NHSProviders homepage

Working better together in neighbourhoods

What does this mean for the national level?

The role of national bodies, such as NHS England, DHSC and HM Treasury, as well as national charities and organisations, is to create the conditions and permission for change and to inspire the advancement of neighbourhood working as a core part of delivering on a broad set of policy goals. 

National frameworks and policy documents such as the Fuller stocktake provide valuable guidance and validation for the work being done at the local level. However, the hyper-local nature of these initiatives and their adaptation to local contexts does not lend itself to a standardised or directive model of change. This means taking a high-trust and light-touch approach to supporting and funding change and monitoring progress. 

In addition to the practical steps at the neighbourhood and system and place level set out in the previous section, we have also identified specific policy recommendations at the national level which would facilitate good neighbourhood working to develop.

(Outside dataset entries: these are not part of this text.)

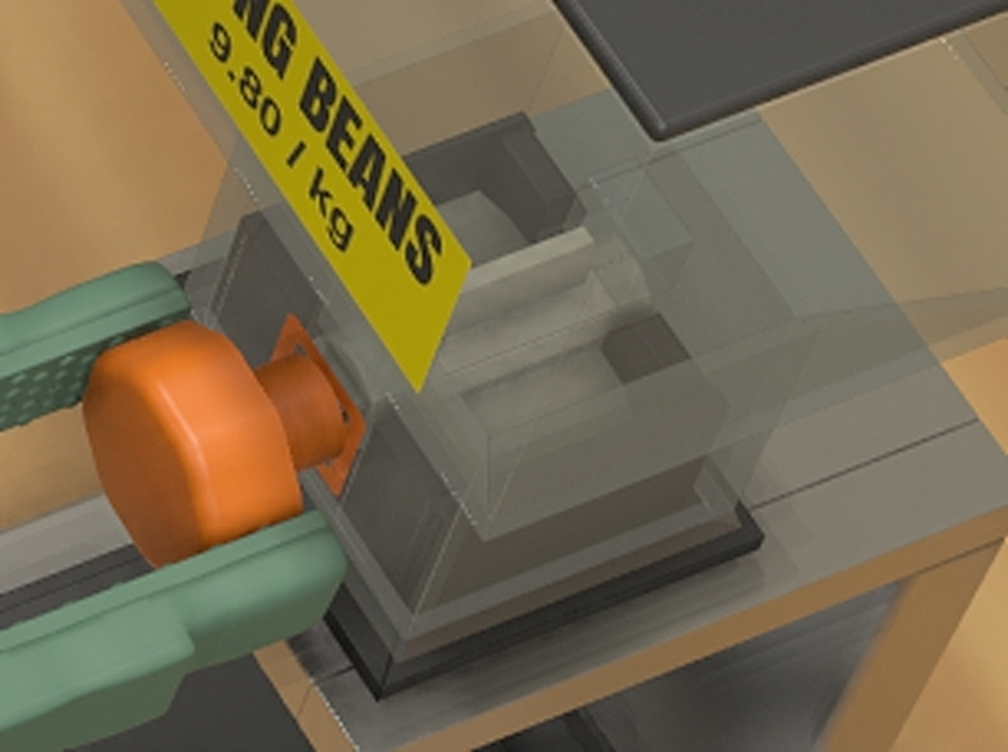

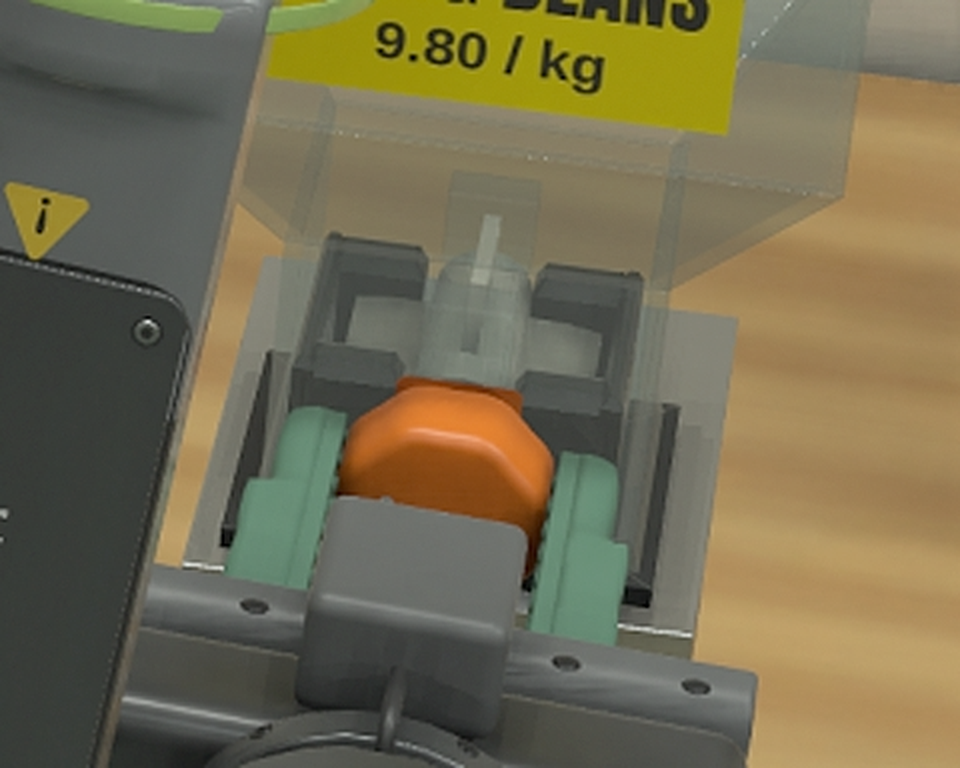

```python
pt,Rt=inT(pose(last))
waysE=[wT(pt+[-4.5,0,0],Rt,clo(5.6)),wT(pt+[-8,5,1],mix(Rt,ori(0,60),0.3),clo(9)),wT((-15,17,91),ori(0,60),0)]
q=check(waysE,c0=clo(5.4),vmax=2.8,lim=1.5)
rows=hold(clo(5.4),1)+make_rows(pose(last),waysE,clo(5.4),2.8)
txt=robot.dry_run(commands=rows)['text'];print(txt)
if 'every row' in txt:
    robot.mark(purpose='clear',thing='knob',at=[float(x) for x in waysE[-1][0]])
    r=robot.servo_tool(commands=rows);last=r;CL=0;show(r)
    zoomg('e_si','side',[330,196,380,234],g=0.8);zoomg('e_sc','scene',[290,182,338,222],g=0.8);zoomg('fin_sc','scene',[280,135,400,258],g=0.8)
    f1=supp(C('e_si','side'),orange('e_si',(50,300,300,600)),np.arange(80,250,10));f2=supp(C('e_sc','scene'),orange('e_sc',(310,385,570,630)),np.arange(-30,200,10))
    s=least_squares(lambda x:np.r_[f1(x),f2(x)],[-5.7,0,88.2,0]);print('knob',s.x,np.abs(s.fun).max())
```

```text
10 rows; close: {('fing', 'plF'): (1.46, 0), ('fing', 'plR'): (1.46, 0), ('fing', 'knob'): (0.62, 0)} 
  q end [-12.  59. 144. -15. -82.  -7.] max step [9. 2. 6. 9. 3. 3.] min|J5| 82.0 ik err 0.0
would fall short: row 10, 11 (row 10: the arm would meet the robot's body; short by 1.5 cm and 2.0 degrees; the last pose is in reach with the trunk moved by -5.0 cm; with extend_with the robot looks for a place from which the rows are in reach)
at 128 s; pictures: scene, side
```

  • NHS England and the DHSC need to embed these ideas in the new ten-year plan for the NHS. The shift to a community-first approach should be recognised as one of the biggest change programmes in the statutory sector’s history and supported as such. The ten-year engagement planning and health mission delivery board should have a specific focus on greater devolution as part of NHS reform. prioritising new models that strengthen community-based health, unlock community assets and strengthen local decision-making.  However, they need to accept that the models have to be developed locally and resist the temptation to develop national templates and exemplars or to reinvent the project management approach used for the integrated care vanguard programme. 
  • Much more devolution of decision-making and less central direction in how NHS England operates is required.  This is needed to create the space and energy for neighbourhood working to flourish. 
  • NHS England should make changes to create a funding regime that is more supportive of this new settlement: 
  1. Each ICS should be encouraged and empowered to use flexibility within the existing NHS Payment Scheme to support local innovation and experimentation
  2. Adapt the NHS Payment Scheme in 2026 to include outcomes-based payments. This will enable ICSs to create the better financial incentives to support a leftward shift in services and resources towards primary and community care.
  3. Implement the Hewitt review’s recommendations related to how non-recurrent funding is managed, with fewer stipulations on how it is used locally, and reducing the number of national targets, focusing more on outcomes than activity. 
  • DHSC and NHS England should shift the NHS to multi-year funding and planning cycles aligned with local authorities, to enable long-term planning and accelerate integration in budget management, planning and delivery between health and local government. HM Treasury should help to facilitate this change.
  • DHSC and the Ministry of Housing Communities and Local Government should review Better Care Fund and Section 75 arrangements and consider how they can make pooling budgets easier, including by reducing the reporting and governance requirements associated with them. 
  • NHSE and DHSC should revise the GP contract to create greater devolved accountability, strengthening primary care’s capacity to play a leading role in neighbourhood health models. Reviewing the Carr-Hill formula will be key to strengthening investment in some of the most deprived communities.
  • NHS England should ensure that evidenced approaches are documented and available for system, place and neighbourhood partners to draw from as they develop their local approaches. These should particularly include examples that combine community and statutory leadership.
  • Cross-government action is required to promote this agenda. Government should convene cross-departmental work with an alliance of organisations at national level that are leading or driving change in neighbourhood health across health, local authority, business, communities and voluntary sector to inform future policy planning. This should include the development of more routes for schemes to obtain seed-corn funding to promote local initiatives.